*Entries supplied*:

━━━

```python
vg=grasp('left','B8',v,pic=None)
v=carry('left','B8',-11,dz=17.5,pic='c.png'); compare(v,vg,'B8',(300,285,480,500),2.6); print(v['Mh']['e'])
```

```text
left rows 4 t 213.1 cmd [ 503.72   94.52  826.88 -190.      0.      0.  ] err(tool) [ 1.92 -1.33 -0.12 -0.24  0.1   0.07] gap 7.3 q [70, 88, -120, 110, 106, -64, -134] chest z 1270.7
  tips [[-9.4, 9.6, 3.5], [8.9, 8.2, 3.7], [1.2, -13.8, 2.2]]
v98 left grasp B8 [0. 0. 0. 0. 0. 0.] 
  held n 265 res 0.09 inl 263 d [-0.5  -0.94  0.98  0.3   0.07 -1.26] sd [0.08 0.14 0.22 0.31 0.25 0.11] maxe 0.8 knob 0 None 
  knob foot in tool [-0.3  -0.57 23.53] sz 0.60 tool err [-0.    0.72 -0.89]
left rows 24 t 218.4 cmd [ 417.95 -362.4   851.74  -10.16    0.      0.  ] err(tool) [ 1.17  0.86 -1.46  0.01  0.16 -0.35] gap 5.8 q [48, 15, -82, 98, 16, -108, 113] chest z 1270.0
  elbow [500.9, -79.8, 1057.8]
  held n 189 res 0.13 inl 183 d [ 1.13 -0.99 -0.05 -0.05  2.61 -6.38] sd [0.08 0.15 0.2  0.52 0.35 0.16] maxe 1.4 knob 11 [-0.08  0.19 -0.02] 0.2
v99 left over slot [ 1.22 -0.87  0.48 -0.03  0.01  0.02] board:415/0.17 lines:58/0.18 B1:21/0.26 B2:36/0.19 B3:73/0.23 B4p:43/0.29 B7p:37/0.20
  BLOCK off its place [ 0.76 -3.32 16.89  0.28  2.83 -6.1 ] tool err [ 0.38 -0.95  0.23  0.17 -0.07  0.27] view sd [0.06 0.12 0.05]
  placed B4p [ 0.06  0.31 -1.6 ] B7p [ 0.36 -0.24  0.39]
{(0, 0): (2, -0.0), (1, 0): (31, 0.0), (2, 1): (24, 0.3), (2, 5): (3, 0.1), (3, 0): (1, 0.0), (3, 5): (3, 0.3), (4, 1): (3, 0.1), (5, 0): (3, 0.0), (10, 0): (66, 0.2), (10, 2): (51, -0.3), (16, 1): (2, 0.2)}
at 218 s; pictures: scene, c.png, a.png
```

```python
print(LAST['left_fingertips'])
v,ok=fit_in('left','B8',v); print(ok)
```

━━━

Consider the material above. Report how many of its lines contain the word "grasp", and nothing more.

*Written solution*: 2